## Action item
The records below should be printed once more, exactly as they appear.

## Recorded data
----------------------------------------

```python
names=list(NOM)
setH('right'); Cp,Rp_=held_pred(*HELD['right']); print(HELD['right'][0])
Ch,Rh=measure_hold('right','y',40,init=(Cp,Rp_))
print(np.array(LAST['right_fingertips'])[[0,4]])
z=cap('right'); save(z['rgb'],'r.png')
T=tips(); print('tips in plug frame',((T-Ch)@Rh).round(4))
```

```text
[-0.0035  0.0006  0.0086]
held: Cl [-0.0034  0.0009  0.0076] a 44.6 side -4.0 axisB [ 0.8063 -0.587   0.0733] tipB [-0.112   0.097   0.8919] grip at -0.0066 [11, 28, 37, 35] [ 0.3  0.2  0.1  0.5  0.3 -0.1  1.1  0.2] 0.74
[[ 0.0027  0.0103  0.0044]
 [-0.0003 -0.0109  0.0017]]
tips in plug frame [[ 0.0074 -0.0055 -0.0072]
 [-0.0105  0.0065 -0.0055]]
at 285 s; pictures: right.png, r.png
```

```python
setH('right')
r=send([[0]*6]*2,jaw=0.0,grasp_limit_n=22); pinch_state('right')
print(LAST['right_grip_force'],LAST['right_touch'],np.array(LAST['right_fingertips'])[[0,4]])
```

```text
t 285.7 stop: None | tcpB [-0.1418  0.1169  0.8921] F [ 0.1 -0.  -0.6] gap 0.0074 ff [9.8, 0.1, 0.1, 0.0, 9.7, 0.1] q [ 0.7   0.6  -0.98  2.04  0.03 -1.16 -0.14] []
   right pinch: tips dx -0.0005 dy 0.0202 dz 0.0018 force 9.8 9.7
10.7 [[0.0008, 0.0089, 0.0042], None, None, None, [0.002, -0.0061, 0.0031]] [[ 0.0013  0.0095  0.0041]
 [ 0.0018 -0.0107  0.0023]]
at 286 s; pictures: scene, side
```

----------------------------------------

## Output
```python
names=list(NOM)
setH('right'); Cp,Rp_=held_pred(*HELD['right']); print(HELD['right'][0])
Ch,Rh=measure_hold('right','y',40,init=(Cp,Rp_))
print(np.array(LAST['right_fingertips'])[[0,4]])
z=cap('right'); save(z['rgb'],'r.png')
T=tips(); print('tips in plug frame',((T-Ch)@Rh).round(4))
```

```text
[-0.0035  0.0006  0.0086]
held: Cl [-0.0034  0.0009  0.0076] a 44.6 side -4.0 axisB [ 0.8063 -0.587   0.0733] tipB [-0.112   0.097   0.8919] grip at -0.0066 [11, 28, 37, 35] [ 0.3  0.2  0.1  0.5  0.3 -0.1  1.1  0.2] 0.74
[[ 0.0027  0.0103  0.0044]
 [-0.0003 -0.0109  0.0017]]
tips in plug frame [[ 0.0074 -0.0055 -0.0072]
 [-0.0105  0.0065 -0.0055]]
at 285 s; pictures: right.png, r.png
```

```python
setH('right')
r=send([[0]*6]*2,jaw=0.0,grasp_limit_n=22); pinch_state('right')
print(LAST['right_grip_force'],LAST['right_touch'],np.array(LAST['right_fingertips'])[[0,4]])
```

```text
t 285.7 stop: None | tcpB [-0.1418  0.1169  0.8921] F [ 0.1 -0.  -0.6] gap 0.0074 ff [9.8, 0.1, 0.1, 0.0, 9.7, 0.1] q [ 0.7   0.6  -0.98  2.04  0.03 -1.16 -0.14] []
   right pinch: tips dx -0.0005 dy 0.0202 dz 0.0018 force 9.8 9.7
10.7 [[0.0008, 0.0089, 0.0042], None, None, None, [0.002, -0.0061, 0.0031]] [[ 0.0013  0.0095  0.0041]
 [ 0.0018 -0.0107  0.0023]]
at 286 s; pictures: scene, side
```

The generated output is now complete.